Le Hezbollah veut conserver son arsenal

Le Hezbollah, milice chiite libanaise soutenue par l'Iran, refuse de renoncer à son arsenal militaire, comme l'exige les États-Unis, qui font pression sur le gouvernement libanais pour contraindre la milice chiite à le faire.
Le cabinet libanais a déjà chargé les forces armées nationales de prendre le contrôle total des armes existantes, ce qui a suscité une vive polémique.
Le Hezbollah a déclaré au gouvernement libanais qu'il commettait un « grave péché » en chargeant l'armée d'établir un monopole d'État sur les armes, ce qui exacerbe la division nationale sur les appels au désarmement du groupe musulman chiite.
Malgré la pression sans précédent de Washington et de ses rivaux internes, le groupe soutenu par l'Iran a refusé de renoncer complètement à son arsenal, qu'il a conservé après la fin de la guerre civile libanaise en 1990, alors même que d'autres milices ont déposé les armes.
Aujourd'hui, les États-Unis ont exigé du gouvernement libanais qu'il s'engage explicitement à désarmer le Hezbollah, une mesure qui risque de raviver les tensions au Liban, un pays composé de multiples groupes confessionnels où le Hezbollah continue de bénéficier d'un soutien important parmi les chiites, même si sa branche militante a été considérablement affaiblie par sa dernière guerre avec Israël.
Mardi, le gouvernement a chargé l'armée libanaise d'élaborer un plan visant à confier les armes dans tout le pays à six organismes de sécurité officiels avant la fin de l'année.
Le Hezbollah a rejeté cette décision dans un communiqué, affirmant qu'elle résultait des « diktats » des États-Unis et qu'il « la traiterait comme si elle n'existait pas ».
« Le gouvernement du Premier ministre Nawaf Salam a commis un grave péché en prenant la décision de dépouiller le Liban de ses armes pour résister à l'ennemi israélien... Cette décision sert pleinement les intérêts d'Israël », a déclaré le groupe.
Le communiqué affirme que les ministres chiites ont quitté la séance du cabinet avant que la décision ne soit prise, « en signe de rejet de la résistance (Hezbollah) à cette décision ».

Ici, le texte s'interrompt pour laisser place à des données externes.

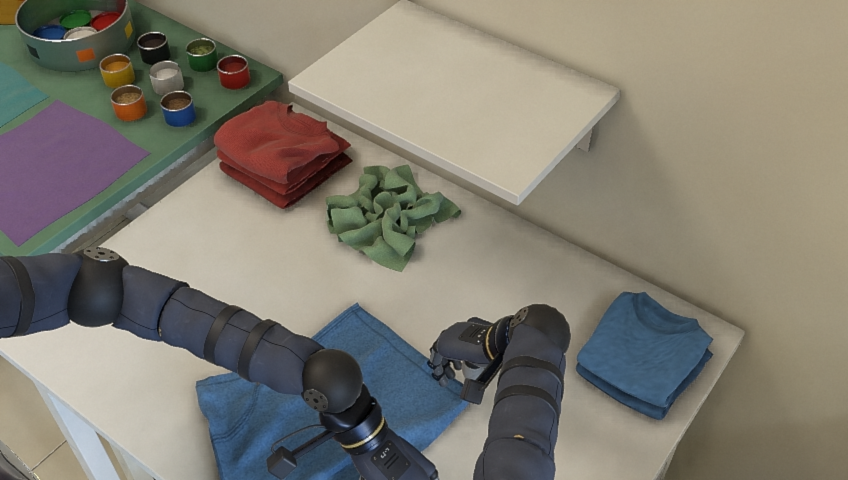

Le groupe a déclaré qu'il restait disposé à discuter d'une stratégie de sécurité nationale plus large et a appelé ses partisans à faire preuve de patience.
La séance qui s'est tenue au palais présidentiel libanais était la première fois que le cabinet abordait la question des armes du Hezbollah, ce qui était inimaginable lorsque le groupe était au sommet de son pouvoir avant la guerre dévastatrice avec Israël l'année dernière.

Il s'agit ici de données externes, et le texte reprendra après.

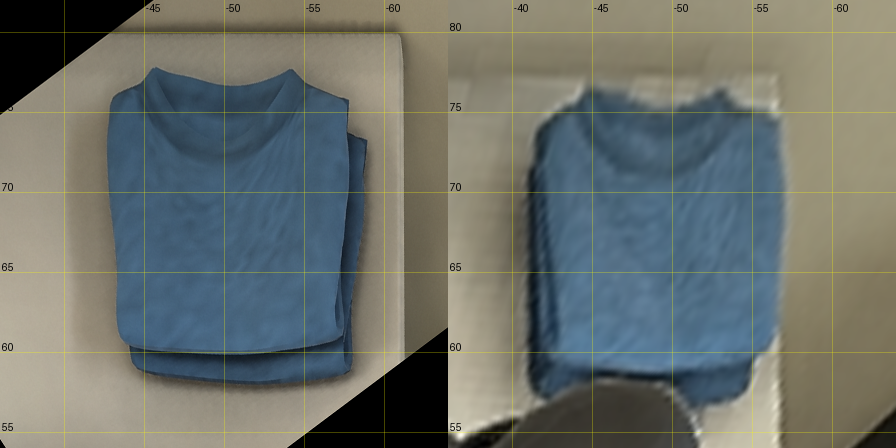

Le cessez-le-feu négocié par les États-Unis entre le Liban et Israël en novembre a mis fin à ce conflit, exhortant le Liban à confisquer toutes les armes « non autorisées » dans tout le pays et affirmant qu'Israël mettrait fin à ses opérations offensives contre des cibles libanaises.

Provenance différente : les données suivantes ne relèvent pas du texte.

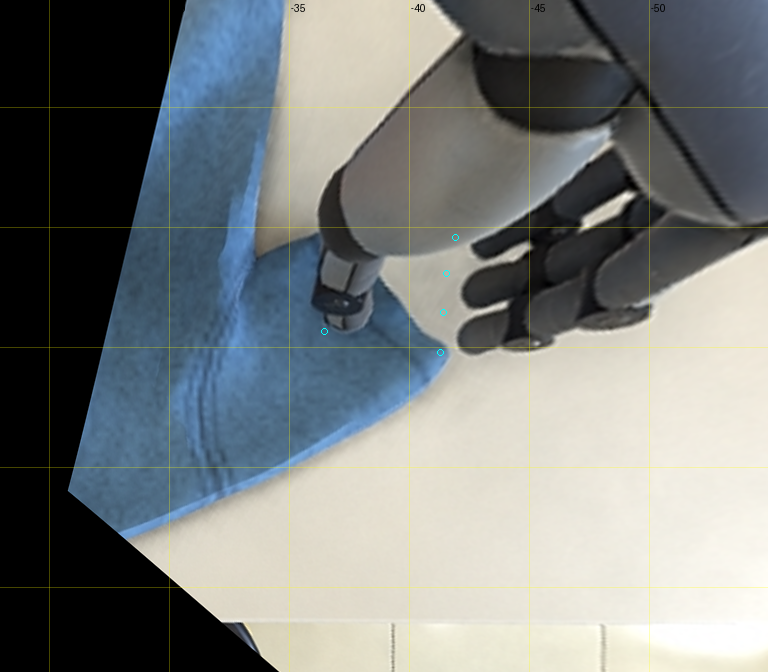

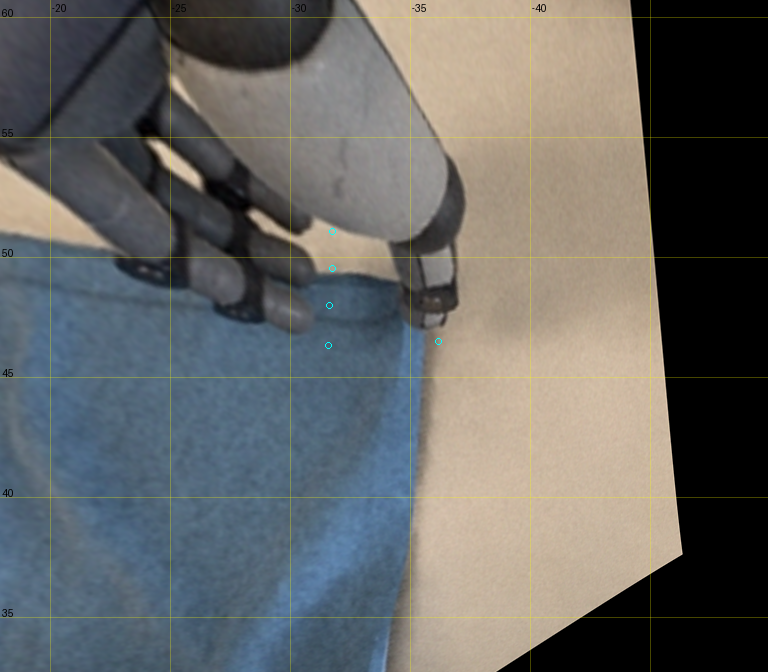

Cependant, Israël a maintenu ses troupes à cinq endroits dans la région frontalière du sud du Liban et a poursuivi ses frappes aériennes contre ce qu'il considère comme des combattants du Hezbollah et des dépôts d'armes.
En juin, les États-Unis ont présenté aux autorités libanaises une feuille de route proposant le désarmement total du Hezbollah en échange du retrait des troupes israéliennes et de la cessation des attaques.
Le Hezbollah et son principal allié, le mouvement Amal, dirigé par le président du Parlement, Nabih Berri, ont exigé que cet ordre soit annulé, affirmant qu'Israël devait mettre fin à ses attaques avant que tout débat sur les armes puisse avoir lieu.
La représentation chiite au Parlement et au gouvernement est dominée par le Hezbollah et son allié politique Amal.
Mercredi, Amal a déclaré que le gouvernement libanais devait se concentrer sur la consolidation du cessez-le-feu de novembre et que la prochaine session du Conseil des ministres, prévue jeudi, serait l'occasion de corriger le cap.
Imad Salamey, président du département d'études politiques et internationales de l'Université libano-américaine, a déclaré que la communauté chiite du pays, la plus touchée par la guerre de l'année dernière, craignait désormais que la remise des armes du Hezbollah ne la rende vulnérable à de nouvelles attaques israéliennes.
« Nous nous dirigeons probablement vers un paysage politique polarisé », a-t-il déclaré à Reuters.
Le Hezbollah est sorti politiquement et militairement affaibli de son dernier conflit avec Israël, son arsenal détruit et ses dirigeants décimés.
Israël a poursuivi ses attaques contre le Hezbollah et d'autres cibles malgré la trêve de novembre, et a menacé de continuer jusqu'à ce que le groupe soit désarmé.
Pour le Hezbollah, conserver ses armes signifie pouvoir maintenir son influence politique et rassurer ses électeurs chiites.
« Le Hezbollah était deux choses : Hassan Nasrallah et les armes », a déclaré Mustafa Fahs, commentateur politique libanais, au quotidien The New York Times.
Toute tentative visant à contraindre le Hezbollah à désarmer est menacée par le spectre d'épisodes antérieurs de troubles civils, tels que les affrontements de 2008, déclenchés par la tentative du gouvernement de fermer le réseau de télécommunications militaires du groupe, une installation importante pour l'organisation, mais moins cruciale que ses armes.
Certains partis libanais pourraient continuer à rechercher une solution qui évite un affrontement entre le Hezbollah et l'État, tout en évitant des attaques israéliennes plus intenses.
Pour compliquer encore la situation, outre les attaques militaires israéliennes, il y a l'ingérence continue de l'Iran dans la politique libanaise.
Le ministre iranien des Affaires étrangères, Abbas Araghchi, a déclaré que l'Iran soutenait les décisions de son allié Hezbollah, après que le groupe ait rejeté un plan du gouvernement libanais visant à le désarmer.
« Toute décision sur cette question reviendra en dernier ressort au Hezbollah lui-même. Nous le soutenons à distance, mais nous n'intervenons pas dans ses décisions », a déclaré Araghchi lors d'une interview télévisée, ajoutant que le groupe s'était « reconstruit » après les revers subis lors de la guerre avec Israël l'année dernière.
Araghchi a ajouté : « Les forces structurées et disciplinées du Hezbollah possèdent la force et la préparation nécessaires pour se défendre ».
Le ministre iranien des Affaires étrangères a critiqué la décision du gouvernement libanais de charger l'armée d'élaborer un plan de désarmement d'ici la fin de l'année, qualifiant cette décision de « grave erreur ».
« Les décisions futures appartiennent au Hezbollah lui-même, et l'Iran continuera à soutenir le groupe sans s'immiscer dans ses résolutions internes », a-t-il ajouté.